Ms. RODRIGUEZ: Don’t go there.
MARTIN: Don’t go there, okay, but just going back a little bit the Court customarily doesn’t hear an argument before the first Monday in October, but there was an exception this year for a campaign finance case? What’s the issue here and why did community here in D.C. because actually the Court had heard this case earlier in the Spring and we were expecting in June or July a decision. Instead, the justices has said well, never mind we want to re-hear this case and by the way, we want to address different questions. And what happened is, they went from a really, you know, ishky-pishky(ph) case in spring to a bomb in the – in the fall.
And it goes to the heart of whether, basically, we can regulate how much money if any corporations may give to campaigns. It was rare also – I mean exceedingly rare – that they heard the case in September and not, you know, after the first Monday in October, when they usually start. So this was weird all around.
MARTIN: Oh, interesting. And Kimberle Williams Crenshaw, there’s a civil rights case that’s a little bit under the radar this term but you nevertheless feel is important. That’s Lewis(ph) v. Chicago, and like that blockbuster Riche(ph) case of last session that we all talked about, it involves alleged racial discrimination in hiring firefighters.
In this case, an appeals court overturned a ruling favorable to black firefighters on technical grounds. What’s the issue in this case, and why do you feel that’s so important?
Ms. CRENSHAW: Well, you know, this issue is very similar to the Ledbetter case because on the substance, on the merits of the case, the plaintiffs were able to prove that the hiring practices were, in fact, discriminatory. So this case is pretty much like Riche in that the firefighters are making an argument. This time, there was actually a case. A court decided that they had prevailed in proving that the use of particular kinds of tests discriminated against potential firefighters.
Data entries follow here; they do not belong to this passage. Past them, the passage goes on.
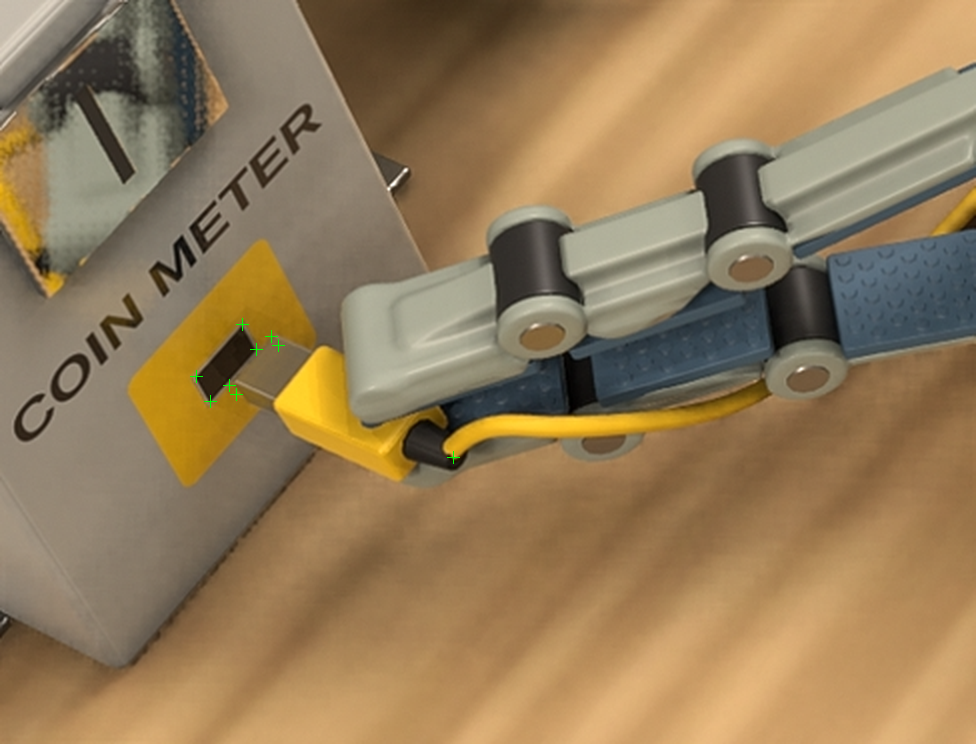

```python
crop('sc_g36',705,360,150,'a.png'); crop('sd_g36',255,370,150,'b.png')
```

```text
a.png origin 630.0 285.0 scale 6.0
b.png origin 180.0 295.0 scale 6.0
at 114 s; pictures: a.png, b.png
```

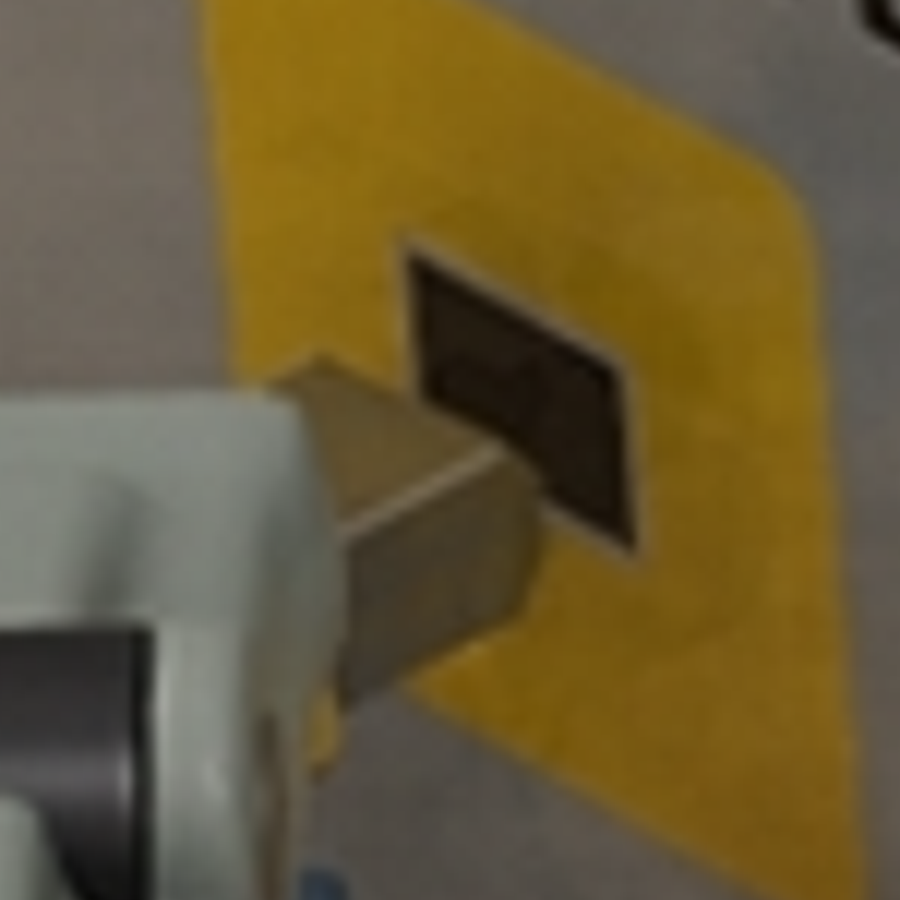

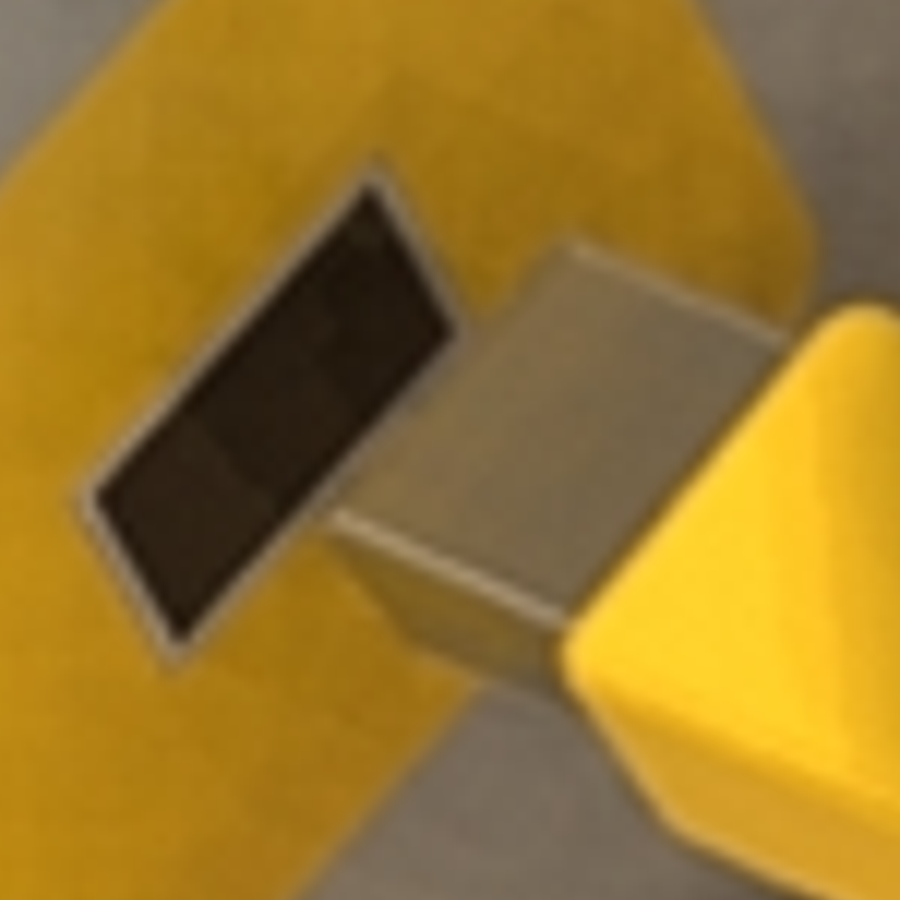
The problem, according to the Court of Appeals, was that the case was initiated late. In other words, you have 300 days from the injury, the first injury, to actually file the case. The plaintiff’s lawyer filed the case within 300 days of the promotions that were based on the test. He did not file it within 300 days of announcing the test. And the Court of Appeals has determined that the time that they should have filed it was when the tests were announced, as opposed to when the promotions actually commenced.
Now, why is this important? Now, this is a technical case. This is part of the Roberts court’s kind of legacy. This is what they do very well. They manage technical issues that have huge substantive consequences. That’s what they did with Ledbetter, and this was overturned basically by a congressional action.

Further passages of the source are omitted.